Before domes, buildings were very space unefficient, as big columns were necessary to support the roof. Although the first examples of wooden spherical structures appear as soon as 6000 BC in Cyprus, they are not big enough to be considered true domes. The first big stone domes are built for tombs such as the tholos of the Treasure of Atreus (Mycenae, 13th century BC) and the Stupa in Sanchi (India, 3rd century BC). These structures are not high since they lie directly on the ground, being he dome subterraneous.

From the Pantheon to Hagia Sofia

It was the Roman civilisation the first to construct buildings with semispheric domes. Examples are known since times of Nero, achieving the culminating point with the Pantheon of Hadrianus, built in 125 AD, and still standing. Due to its huge weigth, engineers had to carve hollows inside the dome, and besides build very thick walls able to support it.

Paralelly, in Persia appeared the first domes in which pendentives were used from the beginning. This new element provided a strong support to domes, allowing them to become higher and the walls to become progressively thinner. First examplesare found in the Sassanid palaces of Firuzabad and Fars, erected around 240 and 430, respectively. The technique spread to other areas of Central Asia, being most importants the mausoleums of Bokhara (943) and Tim (978), but it did not evolve dramatically.

The idea of the pendentive arrived in Byzantium, and there it was very used and improved. The maximum achievement of this technique was Hagia Sofia in Constantinople (537), a true architectural wonder of the era, which was the largest dome in the world for almost one thousand years. The lighting provided is particularly good, thanks to the possibility it left to unload the building walls with weight, and inserting windows instead. It was also Byzantine engineers who designed the Mosque of the Rock (691) in Jerusalem and the Great Mosque of Damascus (715). Soon the Islamic style adopted the so-called onion dome, which later passed to Russia in the XIII century.

Meanwhile, in Western Europe, domes disappeared from architecture after the fall of the Roman Empire. There were several good attempts, such as half domes (apses), rib vaults or troncoconic domes such as the one in the Baptistry of Pisa, finished in 1363 (the current one is more recent, though), but the technique of the semispheric dome had disappeared.

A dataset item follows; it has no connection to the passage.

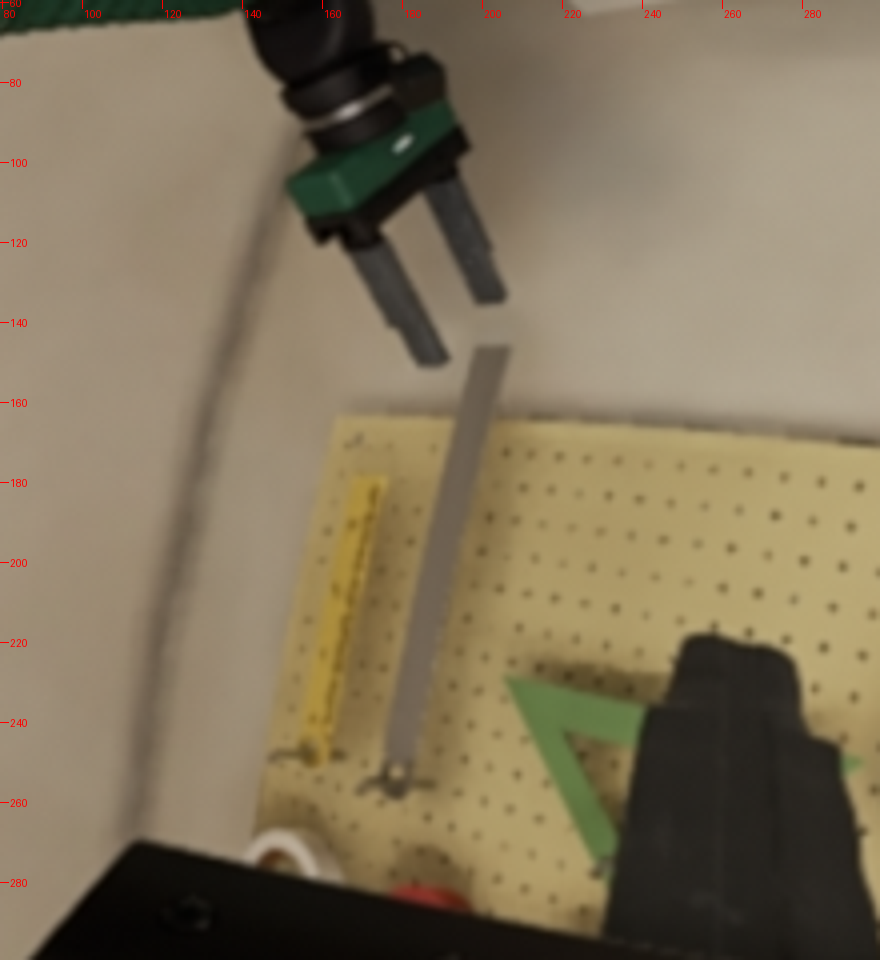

The reinvention of the dome

Then, Brunelleschi reinvented it with much style. He built the great dome of Santa Maria del Fiore in Florence (finished in 1418), winning his design proposal among others, even if he presented his project uncomplete to avoid being copied. He took inspiration from the circular dome in the Rome Pantheon, and designed his with double shell and octogonal shape. The dome lied on a drum, instead of directly on the roof, thus avoiding scaffolds from the ground level. In this manner he built the highest dome at the time, and a true architectonic model, since it was copied in Saint Peter of Rome by Giacomo della Porta (not Michelangelo) in 1593. The later domes of Saint Paul in London (1708) and the Capitol in Washington (1850) use the same technique.

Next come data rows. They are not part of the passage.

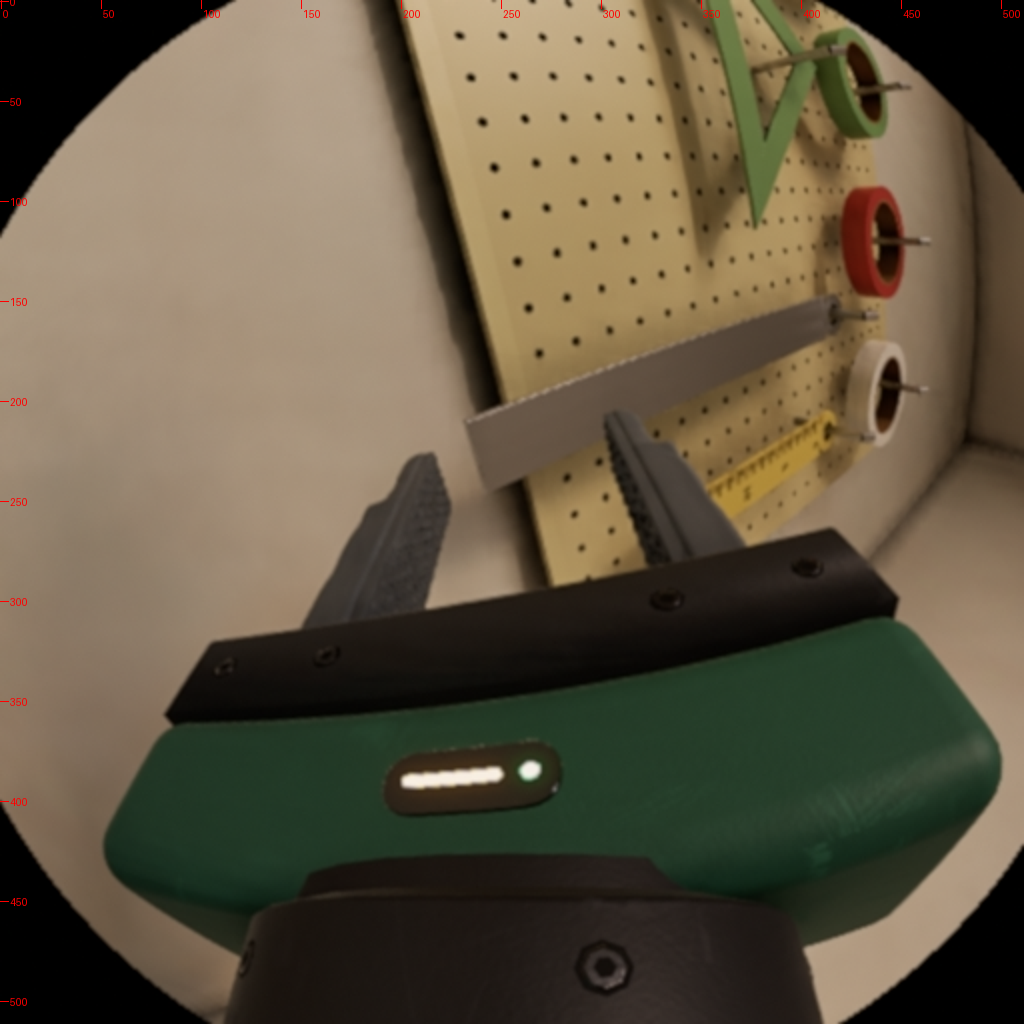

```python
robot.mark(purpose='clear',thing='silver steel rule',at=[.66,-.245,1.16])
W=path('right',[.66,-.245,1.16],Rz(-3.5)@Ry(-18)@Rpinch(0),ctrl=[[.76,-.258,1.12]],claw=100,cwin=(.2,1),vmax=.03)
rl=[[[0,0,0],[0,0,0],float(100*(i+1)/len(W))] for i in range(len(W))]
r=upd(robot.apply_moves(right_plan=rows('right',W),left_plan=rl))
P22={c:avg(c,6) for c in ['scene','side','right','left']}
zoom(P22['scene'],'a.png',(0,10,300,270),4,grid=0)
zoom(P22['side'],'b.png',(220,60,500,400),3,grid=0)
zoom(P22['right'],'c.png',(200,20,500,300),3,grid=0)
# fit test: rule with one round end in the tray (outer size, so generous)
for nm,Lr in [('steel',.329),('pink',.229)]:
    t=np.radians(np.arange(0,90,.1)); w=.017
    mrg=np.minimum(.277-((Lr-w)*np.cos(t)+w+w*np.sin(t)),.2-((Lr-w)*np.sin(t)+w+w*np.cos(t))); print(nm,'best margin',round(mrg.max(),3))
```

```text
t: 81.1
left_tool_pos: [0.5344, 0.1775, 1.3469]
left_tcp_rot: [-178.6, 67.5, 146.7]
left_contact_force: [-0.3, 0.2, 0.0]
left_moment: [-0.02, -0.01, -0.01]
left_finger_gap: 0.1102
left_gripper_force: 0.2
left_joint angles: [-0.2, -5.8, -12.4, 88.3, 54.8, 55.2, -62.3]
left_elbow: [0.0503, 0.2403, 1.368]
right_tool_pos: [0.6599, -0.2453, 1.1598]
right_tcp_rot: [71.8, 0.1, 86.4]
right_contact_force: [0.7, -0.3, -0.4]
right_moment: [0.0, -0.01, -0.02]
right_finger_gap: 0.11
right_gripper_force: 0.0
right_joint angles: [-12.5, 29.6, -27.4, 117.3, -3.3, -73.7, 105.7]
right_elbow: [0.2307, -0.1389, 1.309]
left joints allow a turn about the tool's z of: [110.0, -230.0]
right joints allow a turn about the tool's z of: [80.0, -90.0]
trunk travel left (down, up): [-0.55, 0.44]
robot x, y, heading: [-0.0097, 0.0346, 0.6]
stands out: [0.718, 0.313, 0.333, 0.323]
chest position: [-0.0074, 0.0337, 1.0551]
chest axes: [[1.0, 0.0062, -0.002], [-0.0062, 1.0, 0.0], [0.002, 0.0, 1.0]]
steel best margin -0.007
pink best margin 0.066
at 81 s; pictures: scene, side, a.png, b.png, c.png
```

Still paralelly, in Persia, the dome of the Oljeitu Mausoleum (Soltaniyeh, 1312) was built. This was, in fact, the first double-shell dome, and was additionaly reinforced with arches between both shells, which was an architectural revolution in the Muslim world, comparable to that of Brunelleschi. It started an architectural trend that designed domes as big as the Mausoleum of Khoja Ahmed Yasavi (Kazakhstan, 1405) and the Taj Mahal (India, 1653).

One of the most characteristic elements of the Baroc architecture was the oval dome, invented by Giacomo da Vignola (chapel of Saint Andreas, Rome, 1553) and especially developed in the churches of Bernini and Borromini. This kind of dome gave a dramatic dynamism to Baroc churches. The biggest of this kind was built by Francesco Gallo in the Basilica of Vicoforte (Italia, 1773).

In modern times, one of the greatest improvements has been the invention of the geodesic dome by R. Buckminster Fuller in the 1950's. This technique, based on the utilisation of triangular elements that distribute the forces in the structure itself, allow the construction of huge domes with great stability. Currently, the biggest semispheric dome in the world is the Globe Arena in Stockholm, finished in 1989.